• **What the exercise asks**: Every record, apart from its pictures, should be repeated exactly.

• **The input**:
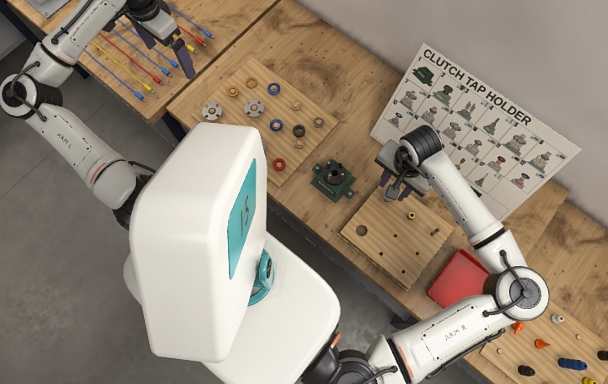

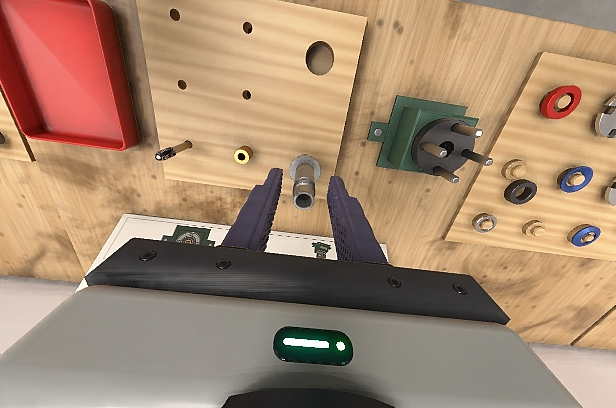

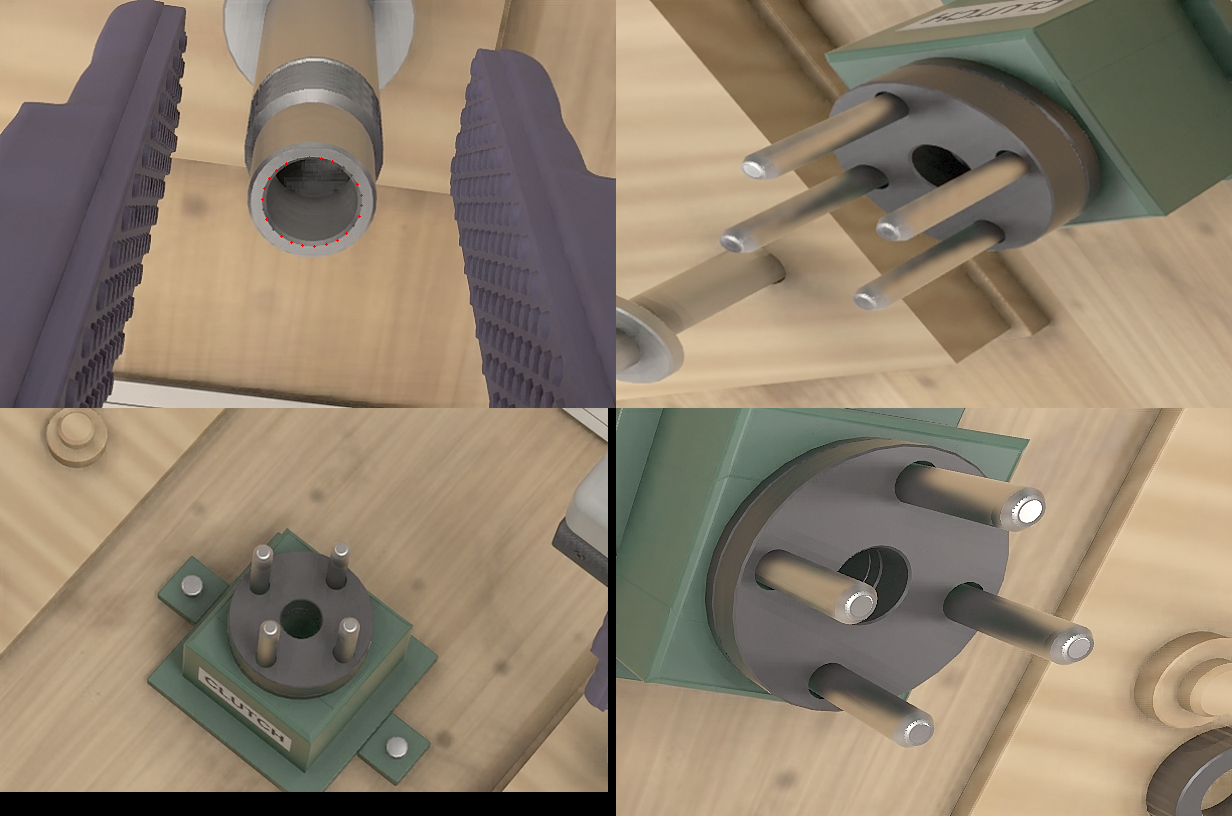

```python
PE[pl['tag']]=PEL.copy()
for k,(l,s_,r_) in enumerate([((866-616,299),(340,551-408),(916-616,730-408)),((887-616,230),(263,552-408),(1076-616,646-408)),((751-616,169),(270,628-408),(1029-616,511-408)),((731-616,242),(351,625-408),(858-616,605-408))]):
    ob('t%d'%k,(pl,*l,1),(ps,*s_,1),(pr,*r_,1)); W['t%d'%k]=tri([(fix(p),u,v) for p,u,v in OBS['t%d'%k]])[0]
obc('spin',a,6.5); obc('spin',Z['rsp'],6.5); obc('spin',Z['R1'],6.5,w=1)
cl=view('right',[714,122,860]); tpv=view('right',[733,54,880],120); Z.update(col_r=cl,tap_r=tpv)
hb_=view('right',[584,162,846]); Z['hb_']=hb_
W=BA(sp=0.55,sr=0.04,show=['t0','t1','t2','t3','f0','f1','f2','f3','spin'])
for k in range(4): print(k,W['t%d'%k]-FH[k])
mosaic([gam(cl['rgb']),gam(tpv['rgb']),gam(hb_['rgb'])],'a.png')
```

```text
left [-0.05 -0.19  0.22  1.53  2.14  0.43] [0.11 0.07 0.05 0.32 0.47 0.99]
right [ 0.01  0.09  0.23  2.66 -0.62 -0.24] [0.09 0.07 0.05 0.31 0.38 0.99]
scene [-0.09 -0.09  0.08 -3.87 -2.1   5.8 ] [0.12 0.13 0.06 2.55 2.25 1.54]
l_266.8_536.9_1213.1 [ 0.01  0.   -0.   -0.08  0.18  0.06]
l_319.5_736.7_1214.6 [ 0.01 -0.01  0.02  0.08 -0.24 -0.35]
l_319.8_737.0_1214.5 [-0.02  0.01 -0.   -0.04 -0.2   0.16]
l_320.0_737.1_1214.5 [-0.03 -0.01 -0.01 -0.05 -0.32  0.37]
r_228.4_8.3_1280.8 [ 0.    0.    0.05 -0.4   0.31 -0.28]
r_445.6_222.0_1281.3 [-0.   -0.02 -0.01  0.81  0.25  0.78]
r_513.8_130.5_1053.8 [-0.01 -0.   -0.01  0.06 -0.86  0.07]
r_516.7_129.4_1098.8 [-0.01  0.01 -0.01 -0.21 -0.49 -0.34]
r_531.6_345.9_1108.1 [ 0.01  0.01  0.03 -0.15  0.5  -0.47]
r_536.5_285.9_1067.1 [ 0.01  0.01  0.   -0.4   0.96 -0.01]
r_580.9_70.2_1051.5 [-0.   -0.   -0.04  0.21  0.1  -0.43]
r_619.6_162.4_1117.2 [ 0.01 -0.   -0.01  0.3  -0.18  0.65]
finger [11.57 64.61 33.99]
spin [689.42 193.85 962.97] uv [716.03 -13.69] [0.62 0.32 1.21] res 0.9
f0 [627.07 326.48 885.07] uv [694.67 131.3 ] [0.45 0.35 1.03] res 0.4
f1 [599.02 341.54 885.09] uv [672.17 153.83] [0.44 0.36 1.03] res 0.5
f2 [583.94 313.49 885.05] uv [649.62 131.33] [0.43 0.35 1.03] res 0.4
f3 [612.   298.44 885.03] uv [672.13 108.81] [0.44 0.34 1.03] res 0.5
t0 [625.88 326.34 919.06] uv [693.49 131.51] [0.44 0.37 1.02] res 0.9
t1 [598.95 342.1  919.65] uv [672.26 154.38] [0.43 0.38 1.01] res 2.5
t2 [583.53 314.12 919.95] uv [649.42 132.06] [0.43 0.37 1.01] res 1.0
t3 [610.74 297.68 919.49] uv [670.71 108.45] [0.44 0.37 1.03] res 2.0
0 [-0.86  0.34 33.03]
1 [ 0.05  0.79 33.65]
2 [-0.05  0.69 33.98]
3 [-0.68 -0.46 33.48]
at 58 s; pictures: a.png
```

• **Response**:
```python
PE[pl['tag']]=PEL.copy()
for k,(l,s_,r_) in enumerate([((866-616,299),(340,551-408),(916-616,730-408)),((887-616,230),(263,552-408),(1076-616,646-408)),((751-616,169),(270,628-408),(1029-616,511-408)),((731-616,242),(351,625-408),(858-616,605-408))]):
    ob('t%d'%k,(pl,*l,1),(ps,*s_,1),(pr,*r_,1)); W['t%d'%k]=tri([(fix(p),u,v) for p,u,v in OBS['t%d'%k]])[0]
obc('spin',a,6.5); obc('spin',Z['rsp'],6.5); obc('spin',Z['R1'],6.5,w=1)
cl=view('right',[714,122,860]); tpv=view('right',[733,54,880],120); Z.update(col_r=cl,tap_r=tpv)
hb_=view('right',[584,162,846]); Z['hb_']=hb_
W=BA(sp=0.55,sr=0.04,show=['t0','t1','t2','t3','f0','f1','f2','f3','spin'])
for k in range(4): print(k,W['t%d'%k]-FH[k])
mosaic([gam(cl['rgb']),gam(tpv['rgb']),gam(hb_['rgb'])],'a.png')
```

```text
left [-0.05 -0.19  0.22  1.53  2.14  0.43] [0.11 0.07 0.05 0.32 0.47 0.99]
right [ 0.01  0.09  0.23  2.66 -0.62 -0.24] [0.09 0.07 0.05 0.31 0.38 0.99]
scene [-0.09 -0.09  0.08 -3.87 -2.1   5.8 ] [0.12 0.13 0.06 2.55 2.25 1.54]
l_266.8_536.9_1213.1 [ 0.01  0.   -0.   -0.08  0.18  0.06]
l_319.5_736.7_1214.6 [ 0.01 -0.01  0.02  0.08 -0.24 -0.35]
l_319.8_737.0_1214.5 [-0.02  0.01 -0.   -0.04 -0.2   0.16]
l_320.0_737.1_1214.5 [-0.03 -0.01 -0.01 -0.05 -0.32  0.37]
r_228.4_8.3_1280.8 [ 0.    0.    0.05 -0.4   0.31 -0.28]
r_445.6_222.0_1281.3 [-0.   -0.02 -0.01  0.81  0.25  0.78]
r_513.8_130.5_1053.8 [-0.01 -0.   -0.01  0.06 -0.86  0.07]
r_516.7_129.4_1098.8 [-0.01  0.01 -0.01 -0.21 -0.49 -0.34]
r_531.6_345.9_1108.1 [ 0.01  0.01  0.03 -0.15  0.5  -0.47]
r_536.5_285.9_1067.1 [ 0.01  0.01  0.   -0.4   0.96 -0.01]
r_580.9_70.2_1051.5 [-0.   -0.   -0.04  0.21  0.1  -0.43]
r_619.6_162.4_1117.2 [ 0.01 -0.   -0.01  0.3  -0.18  0.65]
finger [11.57 64.61 33.99]
spin [689.42 193.85 962.97] uv [716.03 -13.69] [0.62 0.32 1.21] res 0.9
f0 [627.07 326.48 885.07] uv [694.67 131.3 ] [0.45 0.35 1.03] res 0.4
f1 [599.02 341.54 885.09] uv [672.17 153.83] [0.44 0.36 1.03] res 0.5
f2 [583.94 313.49 885.05] uv [649.62 131.33] [0.43 0.35 1.03] res 0.4
f3 [612.   298.44 885.03] uv [672.13 108.81] [0.44 0.34 1.03] res 0.5
t0 [625.88 326.34 919.06] uv [693.49 131.51] [0.44 0.37 1.02] res 0.9
t1 [598.95 342.1  919.65] uv [672.26 154.38] [0.43 0.38 1.01] res 2.5
t2 [583.53 314.12 919.95] uv [649.42 132.06] [0.43 0.37 1.01] res 1.0
t3 [610.74 297.68 919.49] uv [670.71 108.45] [0.44 0.37 1.03] res 2.0
0 [-0.86  0.34 33.03]
1 [ 0.05  0.79 33.65]
2 [-0.05  0.69 33.98]
3 [-0.68 -0.46 33.48]
at 58 s; pictures: a.png
```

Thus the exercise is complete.